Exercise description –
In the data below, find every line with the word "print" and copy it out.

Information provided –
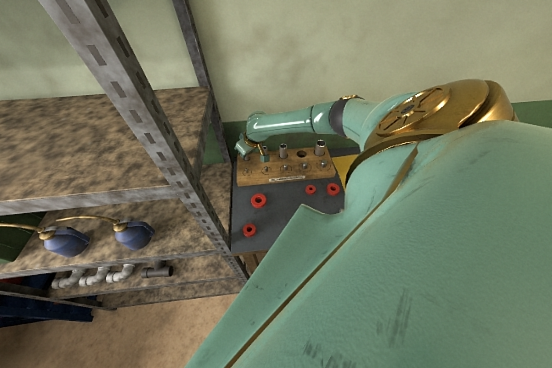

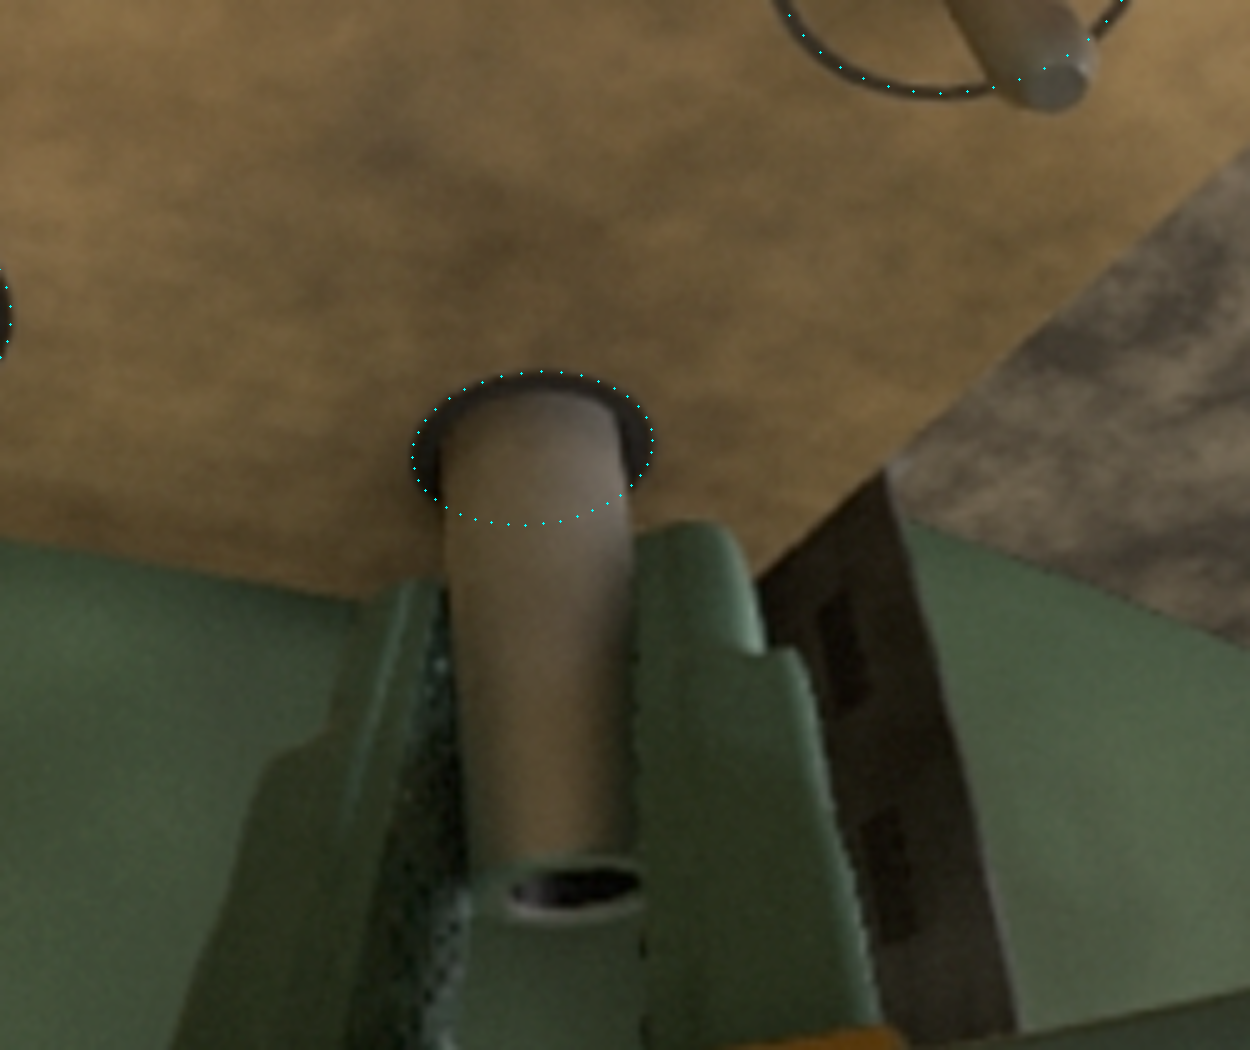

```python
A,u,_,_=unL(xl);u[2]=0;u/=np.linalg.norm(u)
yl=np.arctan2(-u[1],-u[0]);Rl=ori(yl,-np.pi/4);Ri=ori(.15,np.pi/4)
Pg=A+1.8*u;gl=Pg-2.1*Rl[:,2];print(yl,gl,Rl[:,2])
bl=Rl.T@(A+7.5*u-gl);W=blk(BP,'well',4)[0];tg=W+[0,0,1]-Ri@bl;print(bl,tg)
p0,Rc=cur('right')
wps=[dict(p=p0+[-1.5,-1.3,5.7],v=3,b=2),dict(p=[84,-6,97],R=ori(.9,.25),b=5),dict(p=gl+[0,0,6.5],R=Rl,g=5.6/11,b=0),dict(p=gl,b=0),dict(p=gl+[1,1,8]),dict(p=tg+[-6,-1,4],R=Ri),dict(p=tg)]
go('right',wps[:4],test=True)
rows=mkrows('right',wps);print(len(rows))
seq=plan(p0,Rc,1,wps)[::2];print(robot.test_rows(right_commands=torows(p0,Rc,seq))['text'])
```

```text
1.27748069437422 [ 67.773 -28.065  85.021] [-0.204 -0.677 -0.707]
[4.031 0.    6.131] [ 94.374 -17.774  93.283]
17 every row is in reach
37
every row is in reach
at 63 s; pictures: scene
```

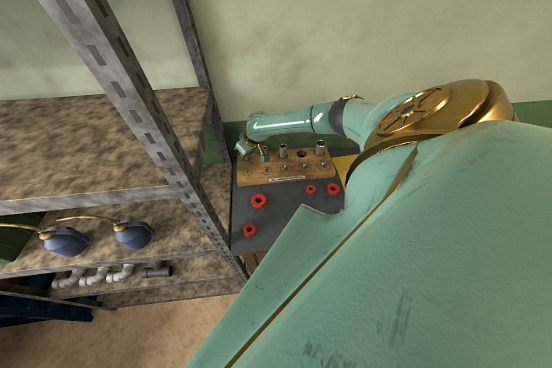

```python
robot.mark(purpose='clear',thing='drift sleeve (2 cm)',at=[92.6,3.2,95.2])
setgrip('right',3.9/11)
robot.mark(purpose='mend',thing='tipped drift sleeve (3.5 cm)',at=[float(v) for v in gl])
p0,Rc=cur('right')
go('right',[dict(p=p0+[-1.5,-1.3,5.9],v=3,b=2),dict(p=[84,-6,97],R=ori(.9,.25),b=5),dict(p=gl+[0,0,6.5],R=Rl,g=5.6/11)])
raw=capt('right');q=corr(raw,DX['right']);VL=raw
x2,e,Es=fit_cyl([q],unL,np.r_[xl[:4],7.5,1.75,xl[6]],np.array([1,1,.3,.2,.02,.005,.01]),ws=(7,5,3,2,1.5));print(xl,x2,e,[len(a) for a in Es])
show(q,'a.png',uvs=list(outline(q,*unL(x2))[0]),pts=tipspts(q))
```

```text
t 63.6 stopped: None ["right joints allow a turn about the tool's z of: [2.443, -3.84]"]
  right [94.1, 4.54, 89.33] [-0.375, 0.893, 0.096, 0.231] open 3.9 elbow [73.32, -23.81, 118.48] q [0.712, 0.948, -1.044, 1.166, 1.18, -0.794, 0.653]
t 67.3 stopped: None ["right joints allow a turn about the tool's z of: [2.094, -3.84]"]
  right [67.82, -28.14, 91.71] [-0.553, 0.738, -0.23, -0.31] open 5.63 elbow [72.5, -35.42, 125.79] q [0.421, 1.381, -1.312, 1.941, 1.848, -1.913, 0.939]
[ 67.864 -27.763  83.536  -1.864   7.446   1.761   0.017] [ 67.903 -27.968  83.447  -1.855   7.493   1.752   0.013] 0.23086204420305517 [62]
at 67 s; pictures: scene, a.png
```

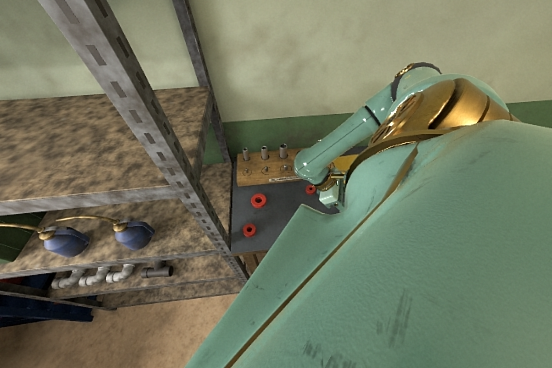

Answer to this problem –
Pg=A+1.8*u;gl=Pg-2.1*Rl[:,2];print(yl,gl,Rl[:,2])
bl=Rl.T@(A+7.5*u-gl);W=blk(BP,'well',4)[0];tg=W+[0,0,1]-Ri@bl;print(bl,tg)
rows=mkrows('right',wps);print(len(rows))
seq=plan(p0,Rc,1,wps)[::2];print(robot.test_rows(right_commands=torows(p0,Rc,seq))['text'])
x2,e,Es=fit_cyl([q],unL,np.r_[xl[:4],7.5,1.75,xl[6]],np.array([1,1,.3,.2,.02,.005,.01]),ws=(7,5,3,2,1.5));print(xl,x2,e,[len(a) for a in Es])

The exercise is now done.